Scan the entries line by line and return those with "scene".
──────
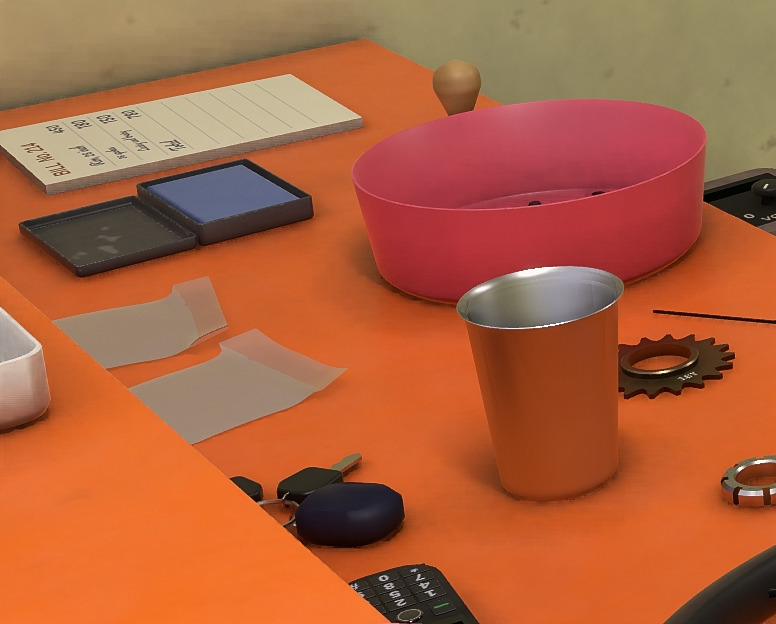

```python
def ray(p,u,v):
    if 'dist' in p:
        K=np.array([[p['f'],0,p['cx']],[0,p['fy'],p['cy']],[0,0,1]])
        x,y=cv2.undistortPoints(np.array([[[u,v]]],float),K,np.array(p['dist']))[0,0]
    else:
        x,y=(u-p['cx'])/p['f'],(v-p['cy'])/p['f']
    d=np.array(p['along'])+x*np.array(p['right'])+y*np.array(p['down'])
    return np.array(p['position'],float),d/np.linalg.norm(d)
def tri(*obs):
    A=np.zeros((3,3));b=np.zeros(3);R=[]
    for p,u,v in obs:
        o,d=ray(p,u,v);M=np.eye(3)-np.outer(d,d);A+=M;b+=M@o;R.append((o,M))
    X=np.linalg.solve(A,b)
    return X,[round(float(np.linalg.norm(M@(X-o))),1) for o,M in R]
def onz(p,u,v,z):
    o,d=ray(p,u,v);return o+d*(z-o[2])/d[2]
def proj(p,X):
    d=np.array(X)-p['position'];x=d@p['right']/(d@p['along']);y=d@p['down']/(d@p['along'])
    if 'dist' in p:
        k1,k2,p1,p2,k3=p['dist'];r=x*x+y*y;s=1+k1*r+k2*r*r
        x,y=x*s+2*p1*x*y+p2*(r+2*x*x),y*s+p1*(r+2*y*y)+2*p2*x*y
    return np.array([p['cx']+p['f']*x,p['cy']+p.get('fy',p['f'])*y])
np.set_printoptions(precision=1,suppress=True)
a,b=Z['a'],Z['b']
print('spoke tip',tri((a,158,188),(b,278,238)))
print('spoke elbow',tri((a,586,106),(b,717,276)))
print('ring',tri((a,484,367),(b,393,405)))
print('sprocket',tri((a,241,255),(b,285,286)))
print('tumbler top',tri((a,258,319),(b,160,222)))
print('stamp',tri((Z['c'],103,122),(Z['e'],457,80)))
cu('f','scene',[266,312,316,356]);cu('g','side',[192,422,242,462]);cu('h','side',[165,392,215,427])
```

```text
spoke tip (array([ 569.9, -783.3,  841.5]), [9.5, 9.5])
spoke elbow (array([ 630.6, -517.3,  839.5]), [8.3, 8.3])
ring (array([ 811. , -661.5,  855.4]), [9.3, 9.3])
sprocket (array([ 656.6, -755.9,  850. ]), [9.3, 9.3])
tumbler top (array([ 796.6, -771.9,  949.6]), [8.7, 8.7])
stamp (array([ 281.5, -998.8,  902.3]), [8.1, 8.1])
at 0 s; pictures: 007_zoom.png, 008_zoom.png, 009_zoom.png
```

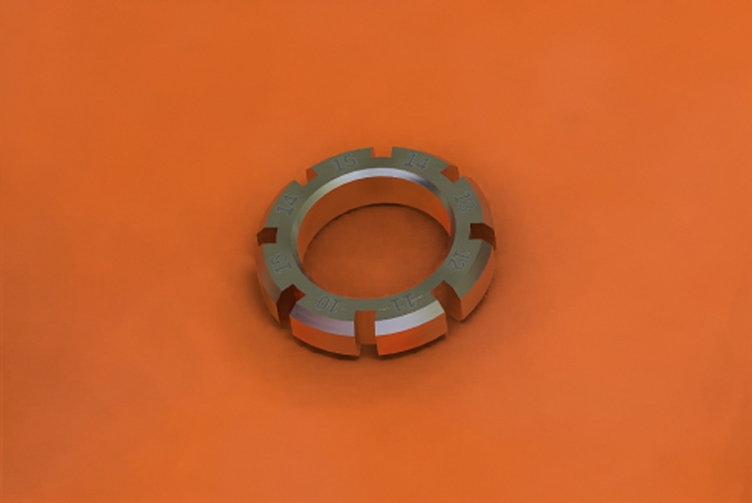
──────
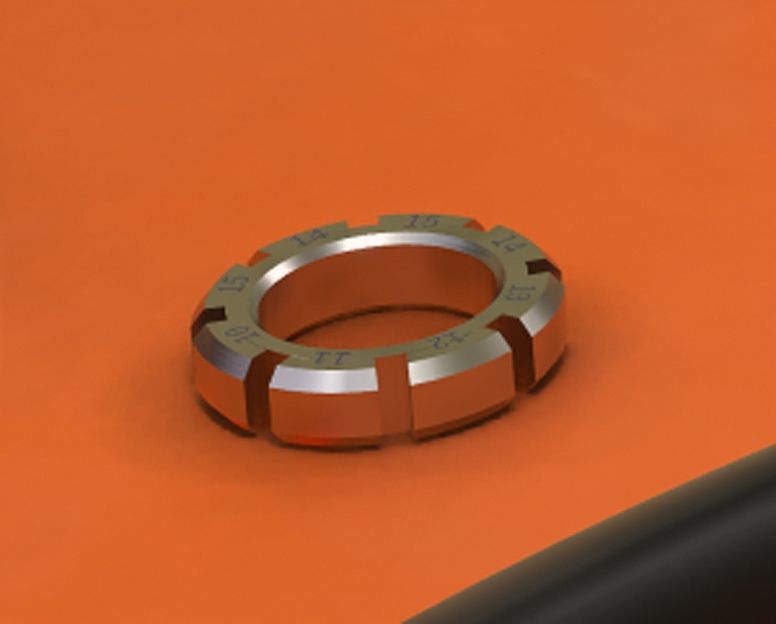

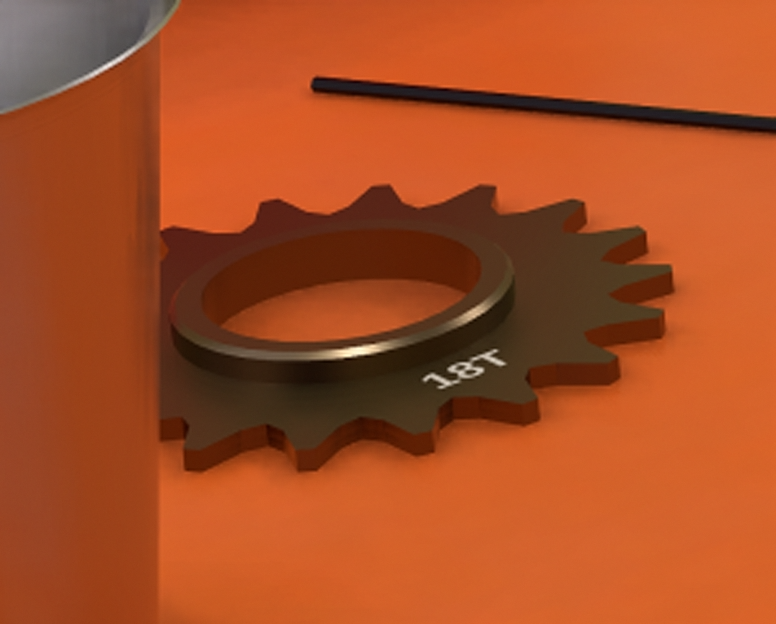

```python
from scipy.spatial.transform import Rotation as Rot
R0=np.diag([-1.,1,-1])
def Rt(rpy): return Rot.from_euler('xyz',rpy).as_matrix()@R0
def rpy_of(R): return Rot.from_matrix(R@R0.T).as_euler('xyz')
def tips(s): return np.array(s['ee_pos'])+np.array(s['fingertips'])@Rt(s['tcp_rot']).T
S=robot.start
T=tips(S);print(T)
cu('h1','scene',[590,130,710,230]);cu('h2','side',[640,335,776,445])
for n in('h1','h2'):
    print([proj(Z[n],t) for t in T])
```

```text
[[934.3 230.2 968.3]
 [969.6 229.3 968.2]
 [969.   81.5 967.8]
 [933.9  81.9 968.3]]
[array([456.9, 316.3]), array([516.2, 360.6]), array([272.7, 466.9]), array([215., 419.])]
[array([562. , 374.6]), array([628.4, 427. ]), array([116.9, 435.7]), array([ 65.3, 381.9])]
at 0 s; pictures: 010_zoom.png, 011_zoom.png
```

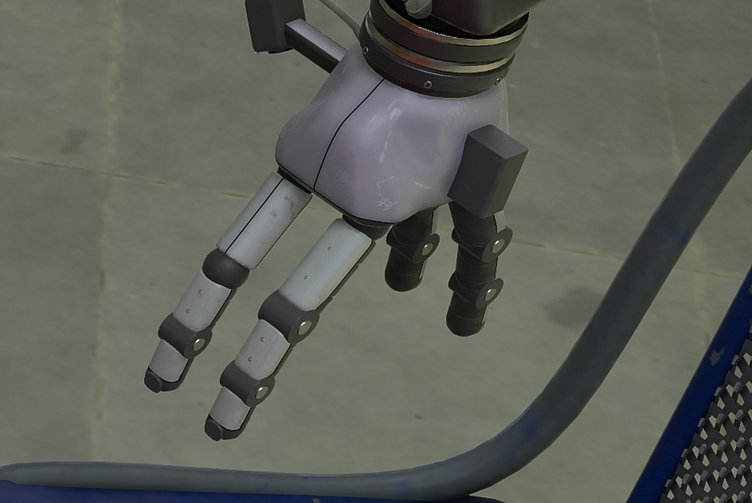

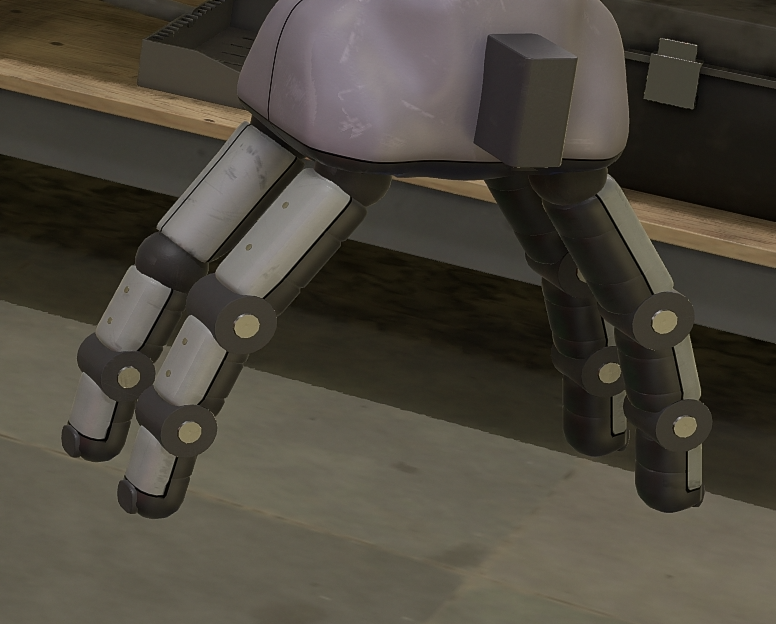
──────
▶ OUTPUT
cu('f','scene',[266,312,316,356]);cu('g','side',[192,422,242,462]);cu('h','side',[165,392,215,427])
cu('h1','scene',[590,130,710,230]);cu('h2','side',[640,335,776,445])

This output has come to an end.